I returned from my 36-hour stint in Austin two weekends ago, and I struggled to get into the groove of the new and final semester. Currently, I am semi-caught up, which was a huge obstacle (along with the terror in presenting at a major conference), but my new concern involves a constant check-in with my emails. I want to know…but, then again, I do not want to know.
I expected to leave my grad school worries in 2018…at least most of them. After all, the past is the past, and I cannot change what transpired in the latter half of 2018. Instead, I hope for the best. It is all that I can do. However, nerves are washing over me.

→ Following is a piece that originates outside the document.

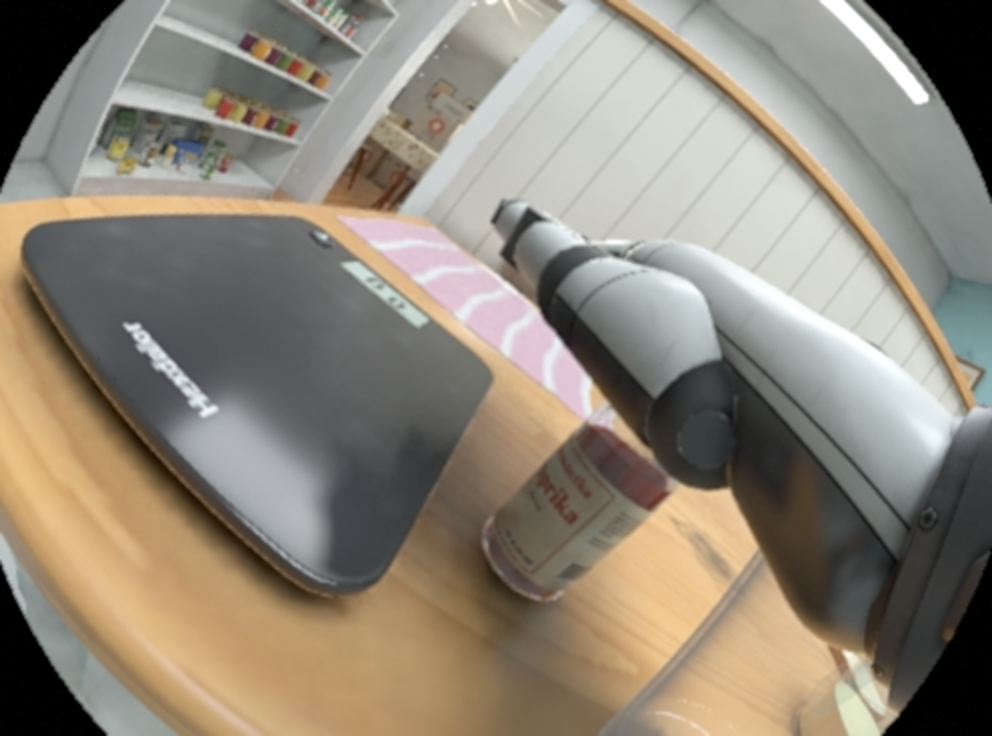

It is endless thoughts, an array of questions, a cascade of doubts, constant ideas about what I could have done, including the idea of more, versus what I did. It is officially grad school notification season, and I am checking my emails on my phone and laptop multiple times a day. This week, I actually intend to check the mail, something I otherwise rarely do (Nothing is ever for me, so why bother?). I have no idea which method I would be notified by, and it is not something these institutions specify on their websites. So, I wait, watch, and worry…and then wait, watch, and worry again.

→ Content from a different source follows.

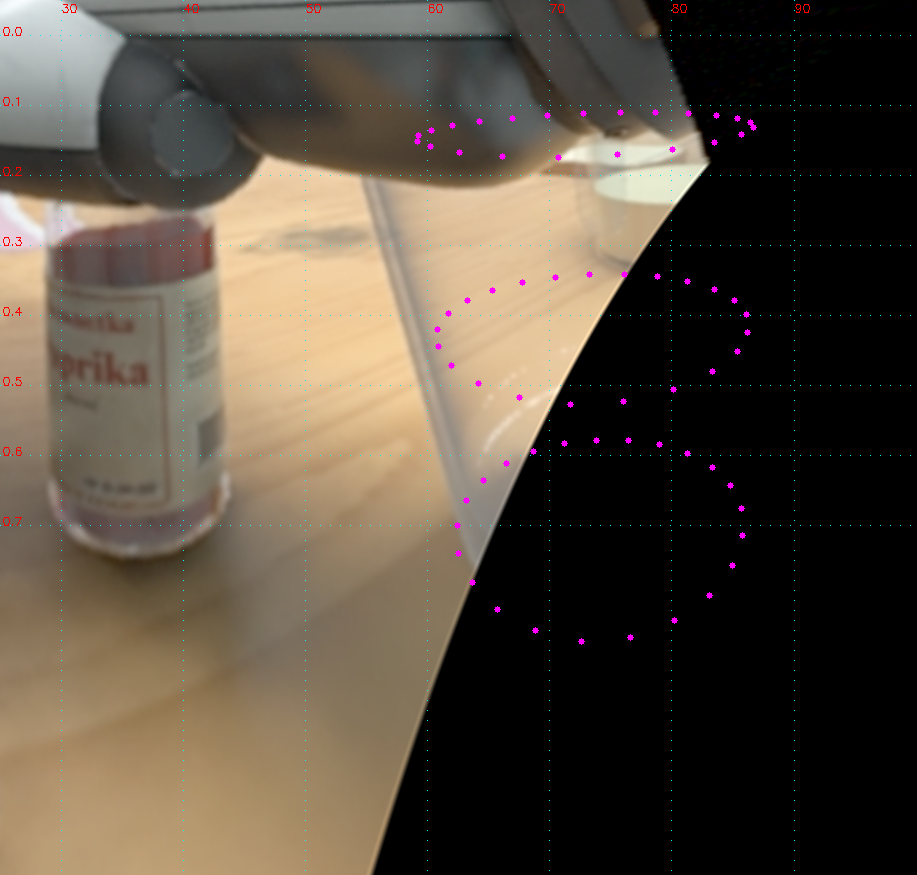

I prepare and plan for the worst, and I am slowly coming to grips with the fact I may be rejected. Grad school is highly competitive. Currently, universities’ grad school programs for political science only admit undergraduates into their PhD programs (which is what I am applying for) if they demonstrate academic talent…superb talent. Sometimes this means accepting 10 to 12 students each year, despite upwards of 150 applications. This is where the nerves come into play. What if I am not one of those students? It is something I must be prepared for because life (For some, it is their Maker.) rarely gives us everything we want, but instead, it (insert [Maker]) gives us the things we truly need. The truth is: This is what I want, this is the immediate future I envisioned for myself, this is what I have spent the past year and a half preparing for. But, is this what I need? Is this for me in the long, more permanent future? Only time will tell, and I struggle with whether I will be ready and willing to listen when it speaks.

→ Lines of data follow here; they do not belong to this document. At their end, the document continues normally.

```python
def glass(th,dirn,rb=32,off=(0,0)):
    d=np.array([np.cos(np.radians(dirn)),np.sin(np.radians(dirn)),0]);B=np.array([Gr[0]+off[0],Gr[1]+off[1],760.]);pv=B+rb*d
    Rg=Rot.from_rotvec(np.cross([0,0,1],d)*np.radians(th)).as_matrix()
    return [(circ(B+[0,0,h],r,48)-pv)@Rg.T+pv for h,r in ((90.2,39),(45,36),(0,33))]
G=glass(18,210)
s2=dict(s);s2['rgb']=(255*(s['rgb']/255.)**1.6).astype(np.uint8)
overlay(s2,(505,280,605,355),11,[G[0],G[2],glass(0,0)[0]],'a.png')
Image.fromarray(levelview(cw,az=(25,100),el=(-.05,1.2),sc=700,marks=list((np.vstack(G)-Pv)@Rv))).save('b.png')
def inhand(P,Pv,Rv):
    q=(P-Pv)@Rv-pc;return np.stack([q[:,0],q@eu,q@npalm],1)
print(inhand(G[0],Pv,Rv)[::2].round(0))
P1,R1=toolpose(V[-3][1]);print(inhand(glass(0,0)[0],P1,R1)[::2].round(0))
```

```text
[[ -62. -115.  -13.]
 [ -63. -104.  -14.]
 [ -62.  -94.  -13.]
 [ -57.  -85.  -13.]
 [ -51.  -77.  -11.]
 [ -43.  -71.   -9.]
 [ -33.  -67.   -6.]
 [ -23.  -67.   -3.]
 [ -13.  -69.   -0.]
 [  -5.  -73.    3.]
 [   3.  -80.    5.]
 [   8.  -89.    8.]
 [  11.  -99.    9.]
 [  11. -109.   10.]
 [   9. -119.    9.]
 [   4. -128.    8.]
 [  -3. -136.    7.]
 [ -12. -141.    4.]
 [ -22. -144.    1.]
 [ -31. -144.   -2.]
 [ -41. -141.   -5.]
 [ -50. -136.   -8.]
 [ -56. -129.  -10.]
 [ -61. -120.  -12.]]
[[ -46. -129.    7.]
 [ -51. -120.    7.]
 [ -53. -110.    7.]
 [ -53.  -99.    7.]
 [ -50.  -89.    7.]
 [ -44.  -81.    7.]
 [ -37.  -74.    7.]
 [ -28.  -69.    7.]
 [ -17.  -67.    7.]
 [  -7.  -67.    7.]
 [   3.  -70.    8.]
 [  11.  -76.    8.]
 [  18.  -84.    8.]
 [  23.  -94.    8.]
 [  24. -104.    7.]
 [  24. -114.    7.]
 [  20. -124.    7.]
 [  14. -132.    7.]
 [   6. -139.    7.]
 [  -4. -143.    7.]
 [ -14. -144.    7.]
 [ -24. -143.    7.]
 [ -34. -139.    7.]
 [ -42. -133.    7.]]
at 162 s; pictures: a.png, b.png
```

This weekend, I am cleaning up my thesis, which is nearly done. Thankfully. I also am brainstorming research paper topics on Tudor and Stuart Britain. And, besides glancing/taking notes on my reading assignments for next week, I may begin painting. Two years ago, I promised my mom I would paint two onions (Odd, yes? However, I am from the sweet onion capital of the world, so…go figure.) and a map of Georgia with its key highlights/features for her office. After two years, I think it is time to actually do that project I agreed to do, don’t you? Have a lovely weekend!